BUENOS AIRES -- The Pepsi Challenge has taken on a new meaning for the Argentinean soft-drink bottler, Buenos Aires Embotelladora S.A. (Baesa), which is relying heavily on the world-renowned campaign this summer season in South America to boost sagging sales and chip away at a $750m debt.
The largest Pepsi licensee outside the U.S. with operations in Costa Rica, Chile, Uruguay, Brazil and Argentina, Baesa's woes began in 1995 when it undertook an aggressive expansion program just before suffering a major contraction in sales, helped along by the Mexican peso crash.
Closing the 1996 fiscal year in September with an operating loss of $450m, the bottler is betting on soaring summer temperatures to help quench its creditors' thirst and finance a corporate restructuring already in the works. With sales traditionally 60% higher in December than in the low volume months of June and July, Baesa has mounted an aggressive seasonal push focusing largely on the Pepsi Challenge.
In Buenos Aires, 10 mobile units and many supermarket stalls found people chose Pepsi over rival Coca-Cola 53% of the time - a 2% increase over previous taste tests.
Young local television celebrities are now publicizing the taste test results in new TV, radio and newspaper ads, while a revamped Pepsi logo adorns point of purchase merchandise to help give the brand a more upbeat image, says Ruben Desimone, manager of publicity and promotions for Baesa's Buenos Aires's operations.
"There is no doubt this is the most important time for us - last year was a very hard year for us and this year will be key," says Desimone. "We have had to be very aggressive - putting a lot of focus on in-store promos as well as nationwide promotions."
The promotional push has already begun to pay off, say Baesa executives. Starting with PepsiCo's operational takeover of the bottler in July (PepsiCo owns a 23.7% share in Baesa), an accompanying management shuffle and an ongoing corporate restructuring, sales have increased 10%-12% in Argentina as of December, after dropping by the same amount in the first quarter of 1996. At the same, Pepsi's market share grew by 3% to 37%. Baesa executives maintain the firm is now experiencing a positive cash flow, in part due to reduced costs, while increasing Brazilian sales by 80% after a 31% drop in volume during the second trimester of 1996.

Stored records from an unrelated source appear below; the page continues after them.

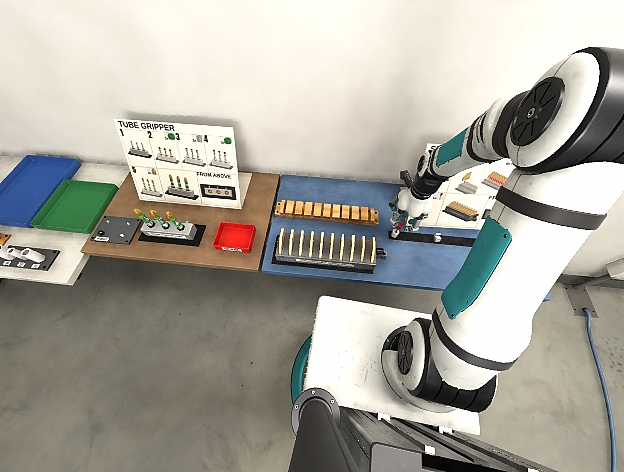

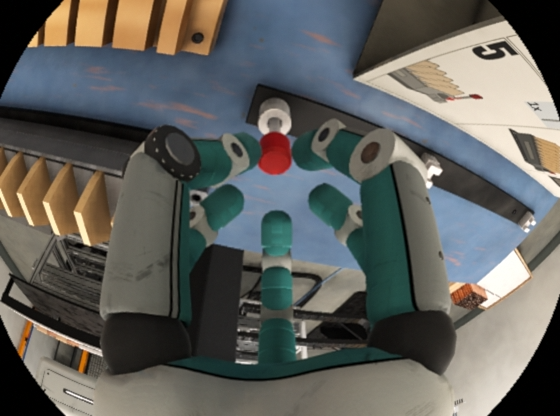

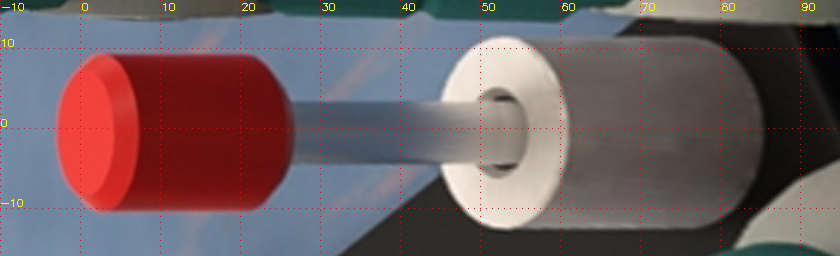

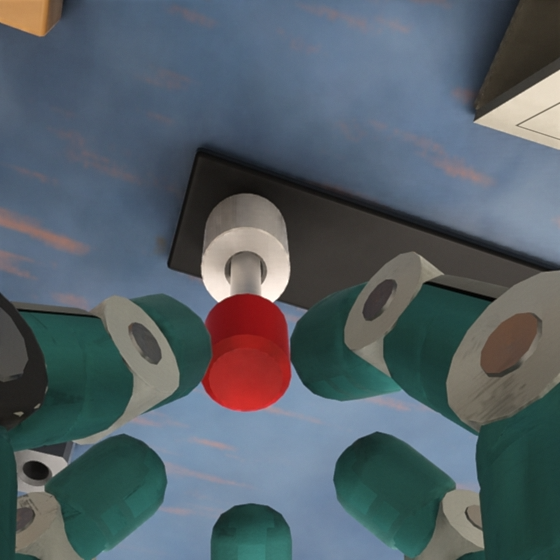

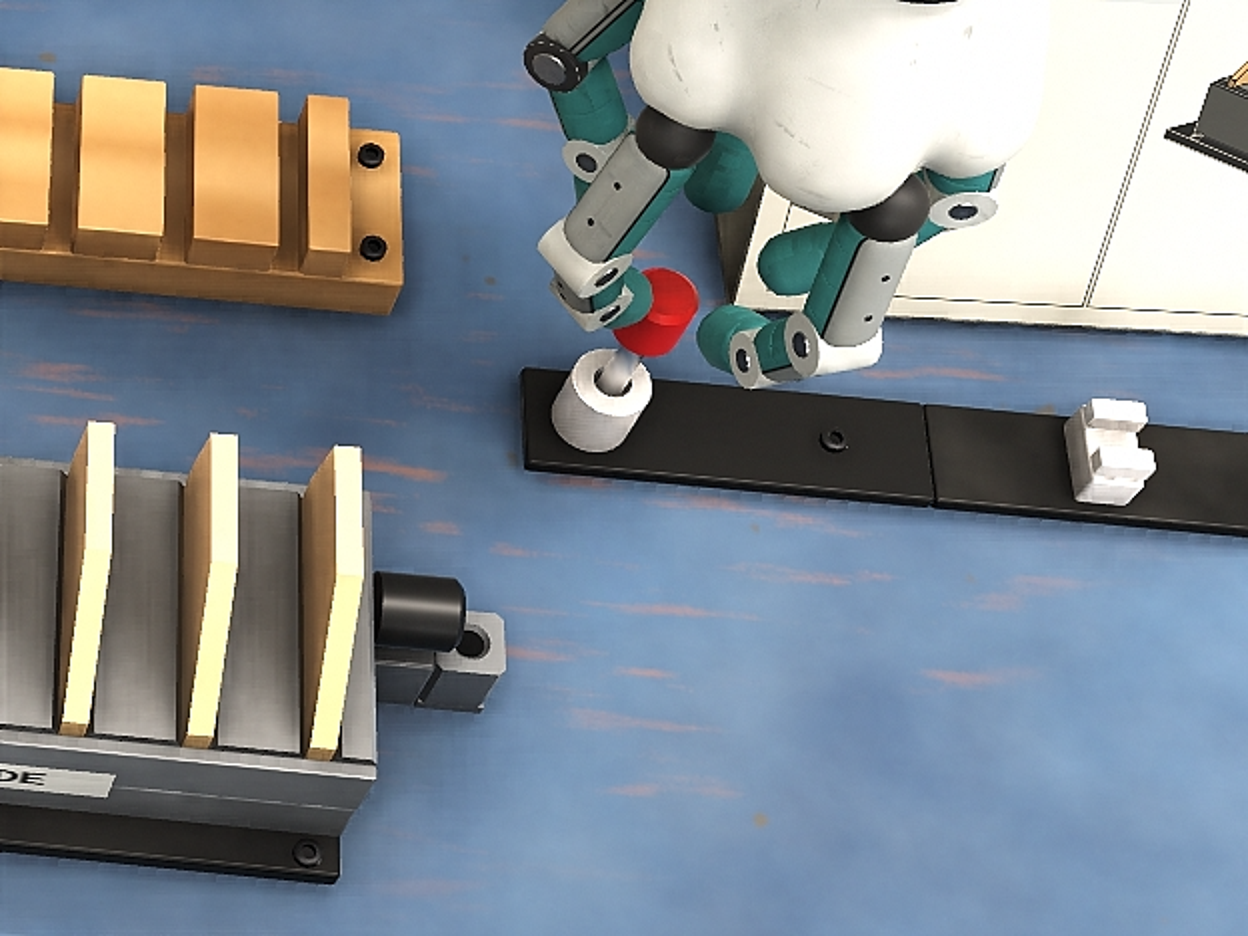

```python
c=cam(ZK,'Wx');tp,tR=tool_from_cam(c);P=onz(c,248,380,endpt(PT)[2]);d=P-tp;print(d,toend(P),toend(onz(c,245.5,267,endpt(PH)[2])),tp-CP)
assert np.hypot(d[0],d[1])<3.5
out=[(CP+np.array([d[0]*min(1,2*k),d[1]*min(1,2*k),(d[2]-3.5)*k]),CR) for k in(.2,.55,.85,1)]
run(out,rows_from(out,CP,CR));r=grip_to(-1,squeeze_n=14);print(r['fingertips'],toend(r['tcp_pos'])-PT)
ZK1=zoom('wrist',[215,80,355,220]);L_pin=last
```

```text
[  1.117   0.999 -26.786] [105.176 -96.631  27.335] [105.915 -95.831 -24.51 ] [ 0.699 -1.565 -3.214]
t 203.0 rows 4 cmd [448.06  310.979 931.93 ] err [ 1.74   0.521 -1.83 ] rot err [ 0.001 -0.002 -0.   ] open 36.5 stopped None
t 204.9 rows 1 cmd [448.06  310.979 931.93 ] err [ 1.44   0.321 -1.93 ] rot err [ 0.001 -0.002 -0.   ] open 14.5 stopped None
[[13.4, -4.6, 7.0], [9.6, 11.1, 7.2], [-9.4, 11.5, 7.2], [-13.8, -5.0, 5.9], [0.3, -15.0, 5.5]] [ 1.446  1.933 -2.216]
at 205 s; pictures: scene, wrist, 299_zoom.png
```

In October, Baesa was also able to reach an agreement with its creditors to hold off on payments for $520m of debt until March 31, helped by $40m worth in financing from PepsiCo. After already being forced to close a plant in Brazil, laying off 1,500 people, and looking to sell its operations in Costa Rica and Chile, Baesa may be able to cut its losses - but that may not necessarily be the case for PepsiCo in Latin America.
The region represents 40% of PepsiCo's international business, but despite a $2bn investment by Pepsi and its bottlers over the last five years, sales have dropped 6% for the cola while rival Coke continues to outsell Pepsi by 2-to-1.